在連日的陣地戰中,桂系軍隊常常發動集團式沖鋒,一旦哪塊陣地丢失,長官就會下令,天亮前,必須奪回,否則一團的陣地,就殺一團人!一連的陣地就一連全殺了!
二十一集團軍司令廖磊更是屢屢給桂系戰士劃定防守區域,然後就是放下狠話,誰誰誰的團守在這裏,這裏就是你們的陣地!生,就生在裏面,死也就死在裏面!
在原來時空中的桂系部隊,聽聞淞滬會戰後,二十一集團軍六萬餘人穿着草鞋,走了兩三個月,徒步援救上海,剛一進場就趕上了最爲慘烈的大場防禦戰!六萬廣西狼兵,扛着鬼子不休止的重炮發動沖鋒,七天的時間,六萬士兵傷亡殆盡,譜寫了一場血淚史詩!

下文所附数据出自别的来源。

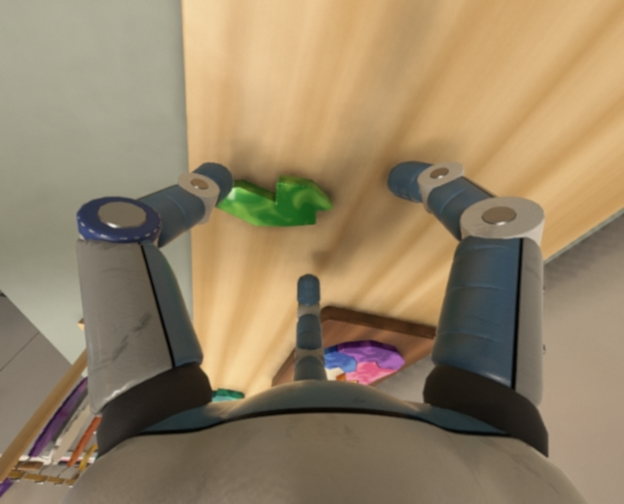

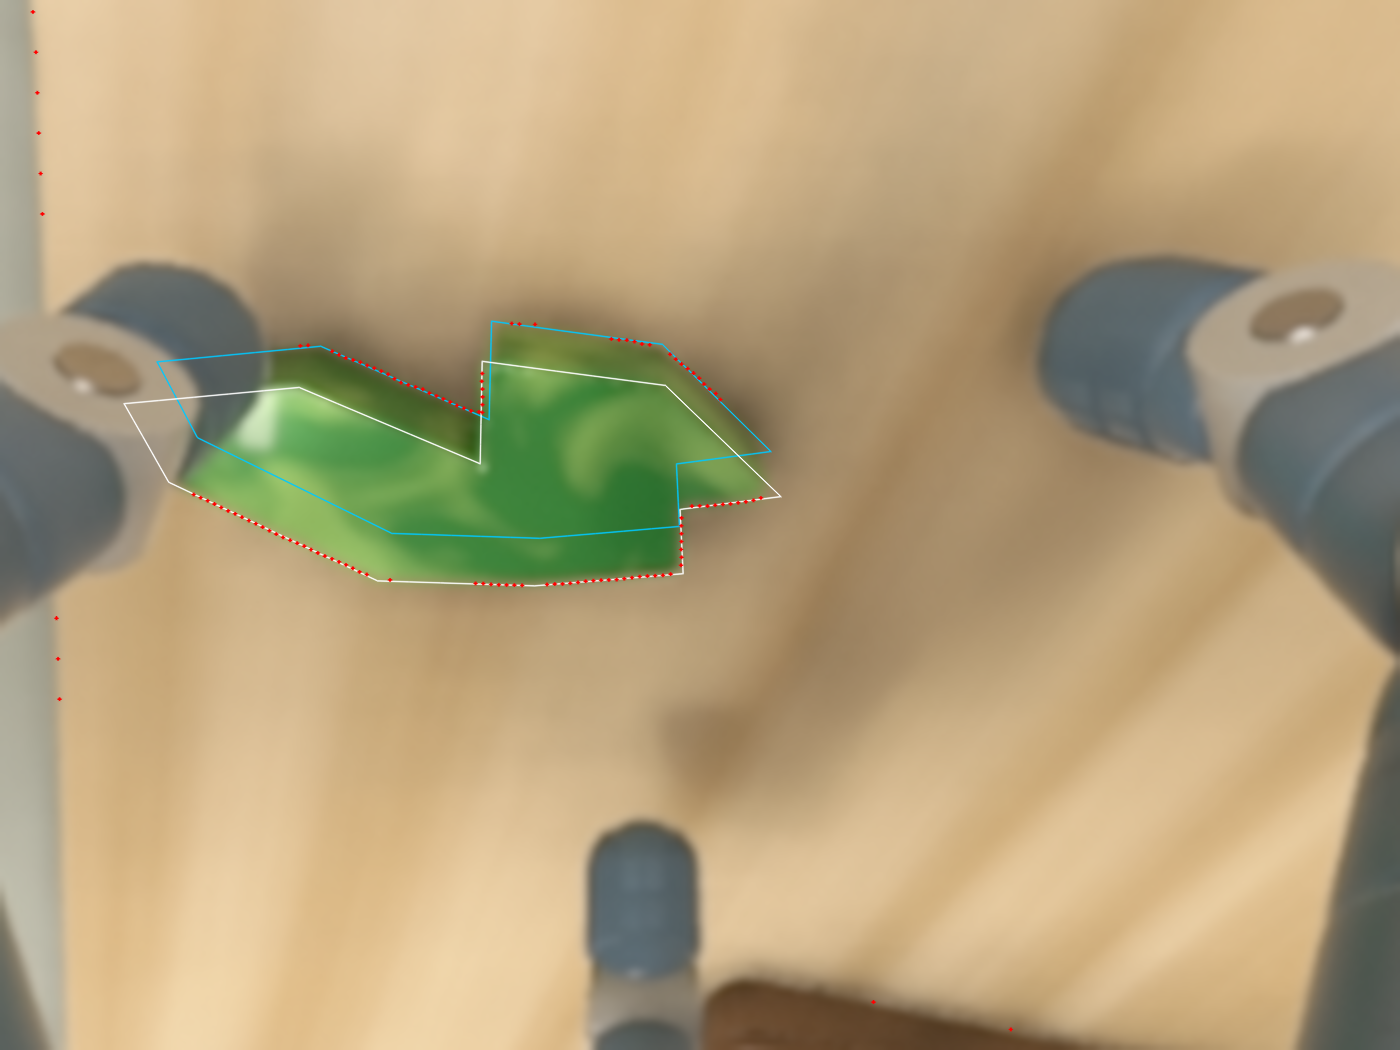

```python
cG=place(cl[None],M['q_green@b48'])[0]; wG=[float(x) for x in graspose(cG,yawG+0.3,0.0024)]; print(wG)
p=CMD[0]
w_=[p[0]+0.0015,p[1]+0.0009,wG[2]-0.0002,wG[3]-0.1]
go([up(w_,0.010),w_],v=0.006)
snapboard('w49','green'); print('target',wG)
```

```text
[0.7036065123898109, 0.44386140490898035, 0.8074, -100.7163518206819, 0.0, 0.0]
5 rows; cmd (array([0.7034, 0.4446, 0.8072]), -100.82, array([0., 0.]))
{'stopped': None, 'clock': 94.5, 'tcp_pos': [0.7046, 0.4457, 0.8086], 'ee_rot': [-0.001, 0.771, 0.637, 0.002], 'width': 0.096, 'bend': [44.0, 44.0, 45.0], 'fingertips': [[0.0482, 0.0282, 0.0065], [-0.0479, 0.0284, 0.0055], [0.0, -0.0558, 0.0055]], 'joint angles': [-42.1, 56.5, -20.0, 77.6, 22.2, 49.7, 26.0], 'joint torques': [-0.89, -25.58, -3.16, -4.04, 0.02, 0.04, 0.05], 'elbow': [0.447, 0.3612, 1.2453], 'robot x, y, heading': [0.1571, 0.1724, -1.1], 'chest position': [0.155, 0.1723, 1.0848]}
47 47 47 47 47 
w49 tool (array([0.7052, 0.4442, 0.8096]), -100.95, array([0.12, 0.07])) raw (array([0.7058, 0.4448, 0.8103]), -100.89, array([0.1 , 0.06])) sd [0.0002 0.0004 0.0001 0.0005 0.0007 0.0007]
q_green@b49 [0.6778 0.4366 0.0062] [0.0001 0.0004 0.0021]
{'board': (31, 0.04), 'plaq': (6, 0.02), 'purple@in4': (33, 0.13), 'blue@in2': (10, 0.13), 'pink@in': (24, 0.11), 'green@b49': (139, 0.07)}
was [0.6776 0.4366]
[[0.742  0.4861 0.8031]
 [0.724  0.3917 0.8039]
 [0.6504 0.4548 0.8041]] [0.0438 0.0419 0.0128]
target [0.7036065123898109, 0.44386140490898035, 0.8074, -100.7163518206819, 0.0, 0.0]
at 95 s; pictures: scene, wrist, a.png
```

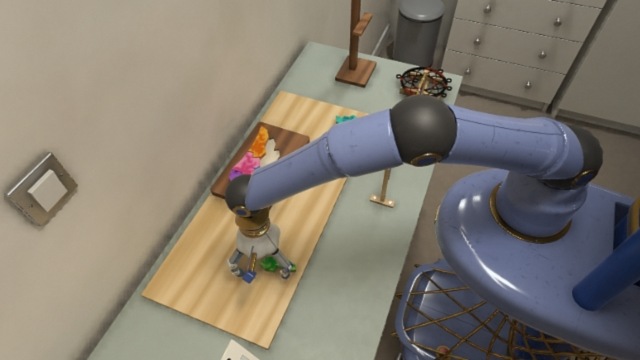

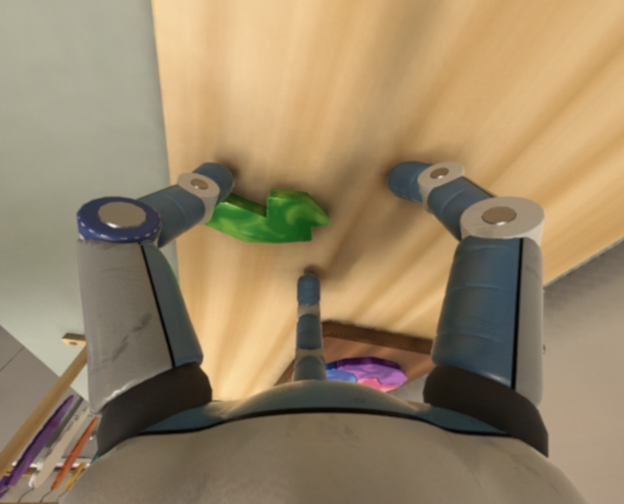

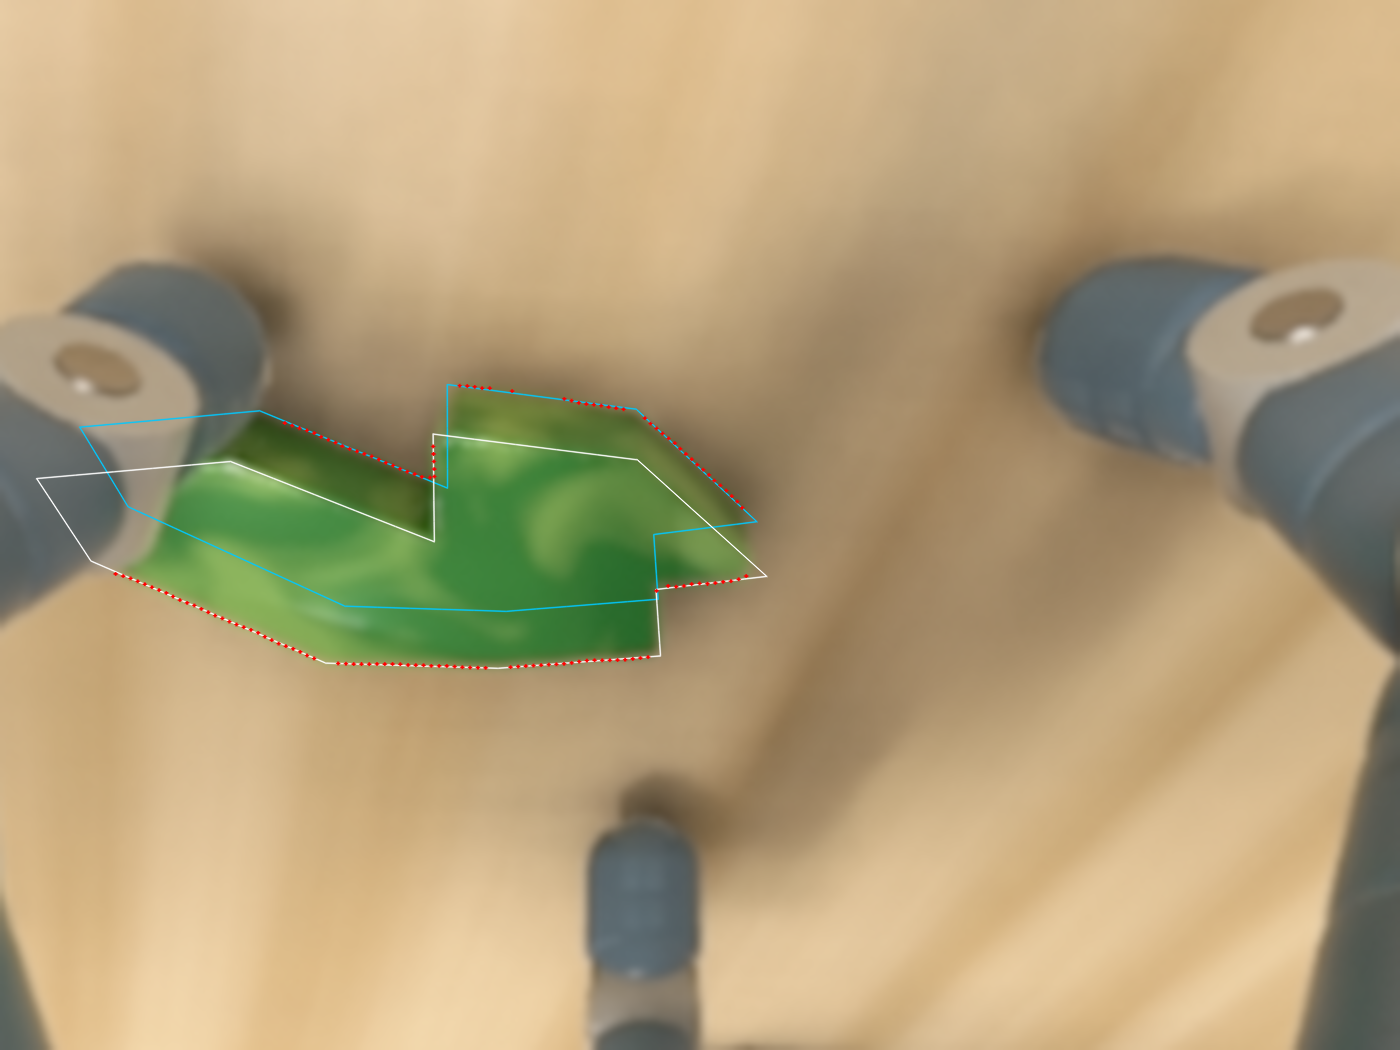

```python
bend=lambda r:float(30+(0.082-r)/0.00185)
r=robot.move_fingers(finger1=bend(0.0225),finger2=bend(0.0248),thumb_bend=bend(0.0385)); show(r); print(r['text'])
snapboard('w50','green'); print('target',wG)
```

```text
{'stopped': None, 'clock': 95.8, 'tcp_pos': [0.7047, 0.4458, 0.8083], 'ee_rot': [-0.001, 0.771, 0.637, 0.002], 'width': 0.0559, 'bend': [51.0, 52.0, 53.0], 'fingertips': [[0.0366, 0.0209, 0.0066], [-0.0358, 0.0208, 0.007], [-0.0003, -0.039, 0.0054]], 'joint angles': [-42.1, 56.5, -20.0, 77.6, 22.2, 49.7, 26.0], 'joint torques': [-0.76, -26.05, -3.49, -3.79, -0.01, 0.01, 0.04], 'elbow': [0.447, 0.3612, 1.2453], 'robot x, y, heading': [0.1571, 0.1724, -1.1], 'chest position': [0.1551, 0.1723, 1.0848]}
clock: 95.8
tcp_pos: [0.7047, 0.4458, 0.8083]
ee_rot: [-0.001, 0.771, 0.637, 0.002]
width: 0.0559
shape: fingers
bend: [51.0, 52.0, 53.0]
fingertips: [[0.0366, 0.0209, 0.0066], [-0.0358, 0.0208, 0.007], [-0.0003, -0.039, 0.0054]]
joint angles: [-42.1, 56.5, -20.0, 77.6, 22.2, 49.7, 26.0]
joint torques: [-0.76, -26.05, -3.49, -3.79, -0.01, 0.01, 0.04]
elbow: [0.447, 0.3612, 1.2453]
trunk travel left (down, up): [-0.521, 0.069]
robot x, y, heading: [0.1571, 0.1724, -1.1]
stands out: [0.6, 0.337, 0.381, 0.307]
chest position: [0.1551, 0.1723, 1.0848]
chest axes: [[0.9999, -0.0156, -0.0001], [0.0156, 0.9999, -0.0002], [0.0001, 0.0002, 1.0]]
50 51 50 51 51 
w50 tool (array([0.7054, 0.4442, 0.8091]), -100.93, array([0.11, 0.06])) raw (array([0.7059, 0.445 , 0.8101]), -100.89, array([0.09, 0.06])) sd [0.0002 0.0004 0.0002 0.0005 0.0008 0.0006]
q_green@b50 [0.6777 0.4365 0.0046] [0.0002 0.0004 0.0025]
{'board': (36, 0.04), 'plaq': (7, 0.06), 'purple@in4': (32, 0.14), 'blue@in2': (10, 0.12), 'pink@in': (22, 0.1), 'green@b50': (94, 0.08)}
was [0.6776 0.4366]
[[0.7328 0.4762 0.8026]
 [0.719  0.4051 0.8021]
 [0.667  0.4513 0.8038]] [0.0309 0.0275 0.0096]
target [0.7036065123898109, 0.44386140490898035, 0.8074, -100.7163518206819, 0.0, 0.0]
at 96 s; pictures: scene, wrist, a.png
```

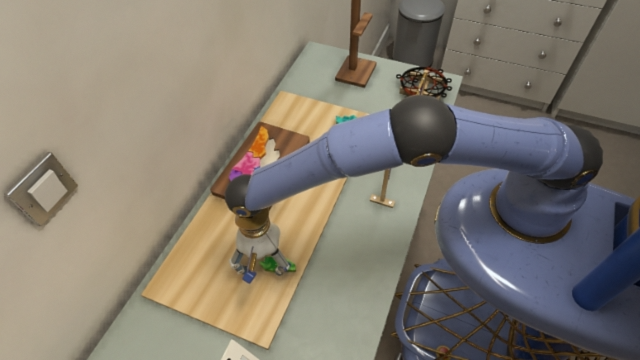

而現在,因爲鬼子改變了路線,桂系沒有進入淞滬,而是在自己家門口的兩廣,和鬼子打起來了,并且因爲楊宇霆的這支蝴蝶努力的煽動翅膀。桂軍主力早已經今非昔比,重炮火力,一點不遜色于鬼子的主力師團,兩個主力軍扛着鬼子的兩個主力師團,寸步未退,堪稱當時華南戰場上的奇迹!
因爲淞滬戰場的節節失利,兩廣會戰中的桂系精彩表現,也讓李宗仁收獲了一大批的稱贊和威望。
而此時的第四戰區臨時指揮部梧州,李宗仁正在對着粵北戰局,憂心忡忡。由于白崇禧被借調去了南京,大将又紛紛都在前線,他身邊隻剩下了黃旭初等人,在一旁輔佐。
“淞滬戰局如此,爲何不早些撤退!”李宗仁看了白崇禧發來的電報,怒氣沖沖的把電報扔在了桌子上“健生已經幾次提議南京先生,主力撤出上海,他非是不聽!這是要把全國的所有精銳部隊都喂給鬼子的炮彈!”
“德公,喝口茶,消消氣。”一旁的黃旭初說道。
李宗仁無奈的歎氣,說道“以行,關于粵北的事情,南京軍事委員會是怎麽說的?”
黃旭初拿着剛剛接到的電報說道“徐景唐部後退湖南休整,第二集團軍司令劉峙,副司令孫連仲,将率領集團軍主力部隊,會合十三軍湯恩伯部,五十二軍關麟征部,第三軍曾萬鍾部共十二萬人,前往郴州,伺機奪回粵北重鎮韶華。
第十四集團軍衛立煌将率領第九軍郝夢齡部,十四軍李默庵部,十五軍劉茂恩部,十七軍高貴滋部共十萬人前往江西贛州,攔住鬼子想要進入江西的腳步。并且規定劉峙和衛立煌統一歸何應欽指揮。”
“什麽?”李宗仁仿佛聽到了天大的笑話“湖南省爲我第四戰區所轄,現在劉峙帶着人馬進入湖南,部隊的指揮權卻不歸我?南京先生又在搞這種陰謀算計的一套!我現在就給南京電話,當面問問他怎麽回事!?他是國家領秀,如果他不想打,我就把桂系部隊撤回廣西,圖個自保就是了!”
“德公息怒。”黃旭初攔住了李宗仁,并且解釋道“南京一向是這樣的。但是兩廣戰事事關全局,張漢卿總司令和鄰公也多次問詢戰況,加油打氣,我們如果一時沖動的話,豈不是壞了大局?”
“哼!”李宗仁憤怒的一揮手“那我也要質問一下,總不能咽下這口惡氣,以行,你也是,派人去南京要錢!就說我桂系扛着鬼子兩個主力師團,如今兵困馬乏,沒錢沒糧了!不讓南京先生出點血,難解我心頭惡氣!”